Laying it on the Line

Last night we got an additional 2″ of snow, and while today promised sunshine, the next two nights it’s going to be -5 F (not including windchill).  Since my husband is back in our home town to say kaddish for my father’s yarzheit, as well as to attend some business meetings, I decided to take the opportunity of an empty house and do a thorough cleaning.  The previous week we had a malfunction with our woodstove, and when we opened its door, huge puffs of ash and smoke filled the house.  Now that the problem is fixed, I decided to tackle the fine layer of ash that seemed to cover every single surface throughout the house.  Since the day was sunny, and the solar panels would be recharging our batteries, I decided to also address the growing pile of laundry that I was getting awfully tired of looking at.

That’s when the slapstick comedy hour began.  After doing the wash, I realized I had no access to my laundry lines, due to about 18″ of snow.  Out came the snow shovel, not only to make a path, but also to shovel under the lines so the clothes could hang without touching snow.

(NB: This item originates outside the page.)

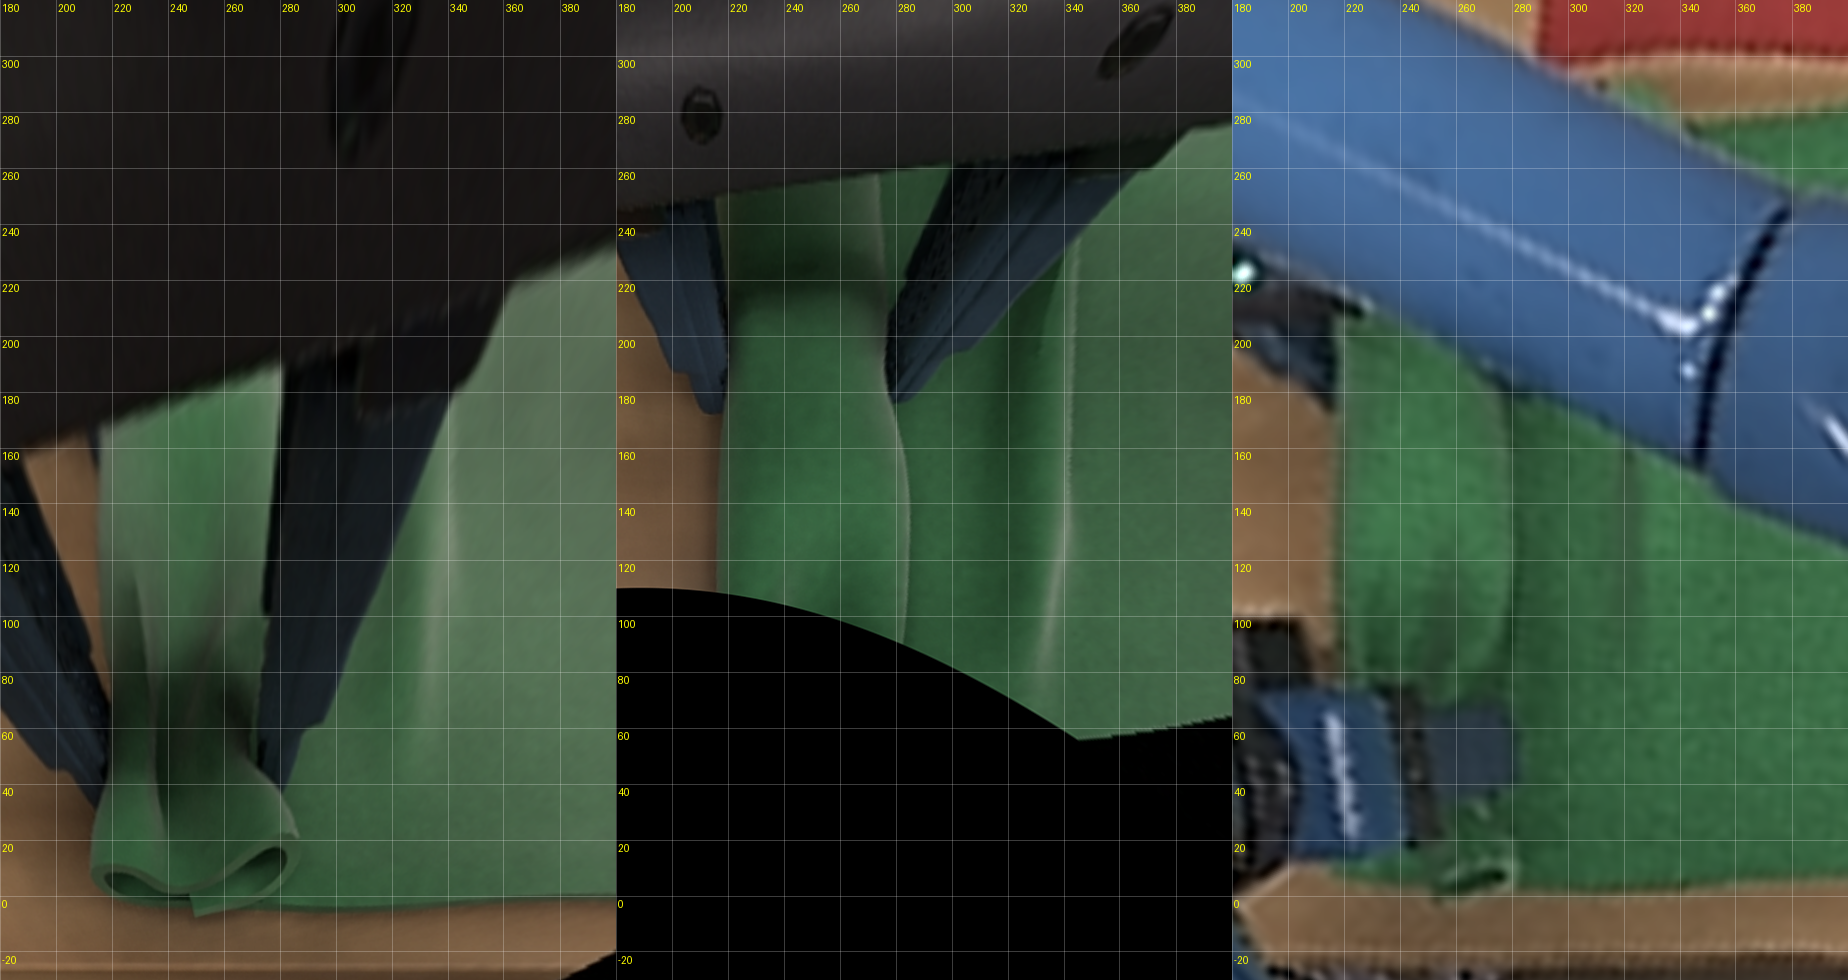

I need not have worried about the wind knocking down the clothes from the line.  The combination of icy wind gusts and the 11-degree temperature ensured that the clothes froze on the line as soon as they were hung (along with my dampened and then frozen mittens).  The pile of clothes waiting to be hung that I held in my hand froze into a congealed ball  before I had a chance to hang them.  It didn’t help that I slipped a couple of times into the soft powdery snow, and had to come in each time to change out of my wet clothes into dry ones – and add the wet ones to that now-stiff laundry line.  I felt like a shuffling parody of a character from Little House on the Prairie.

I was not really sure when the clothes were dry.  Some of them did get freeze-dried almost instantly.  The towels remained stiff as boards; it was only when they softened up a little that I realized any remaining moisture had evaporated and therefore they were probably dry.  You couldn’t tell by feeling, because they were so cold to the touch it was misleading.  I hung the smaller stuff inside the plastic-panel covered screen porch, which gets sun all day and can be comfortably warm due to the effects of “passive solar” heating up that space.

Then it was time to take the dog for a walk.  By now the temperature was really starting to drop, but I was dressed warmly enough.  Recently I purchased “booties” for my dog to wear in extreme weather.   Lest you think I’ve gone “frou-frou,” these booties are the types worn by search & rescue dogs over rough terrain.   Besides protecting my dog’s  feet from frostbite  and snow pellets that ball up his fur and cause him discomfort, they are a useful barrier against road salt which burns the pads of his feet and causes him to limp and plaster the most pitiful expression on his face.  If he were a little kid he’d be whining, “Carry me!” He looks ridiculous with the booties but seems to enjoy wearing them, based on the displays of glee while jumping, bounding and racing in the snow.

I called it quits after 3 1/2 miles, but not before I met up with several snowmobiling families returning to their base camp.  Since I live across from several snowmobile trails, I can hear their buzzing ever so faintly in the woods.  One of these days I hope to rent one and give it a try.  They look like a combination of  bobsled and motorcycle on skis, and go anywhere from 15 mph to 45 mph (though I’m told that there are racing versions that go 85 – 100 mph).  They can hold between one and two people, and the more powerful ones can tow supply sleds (for gas, emergency supplies, food, etc.)  The nice thing is that, unlike ATV vehicles, snowmobiles do no damage to the trail nor do they uproot plants, and snowmobile clubs are extremely conservation-conscious.  There’s nothing like having access to the back country in winter – it’s so beautiful and still. It’s also fun to realize that one is far from alone in the woods, based on the myriad of fresh tracks in the snow left by an incredible variety of wildlife.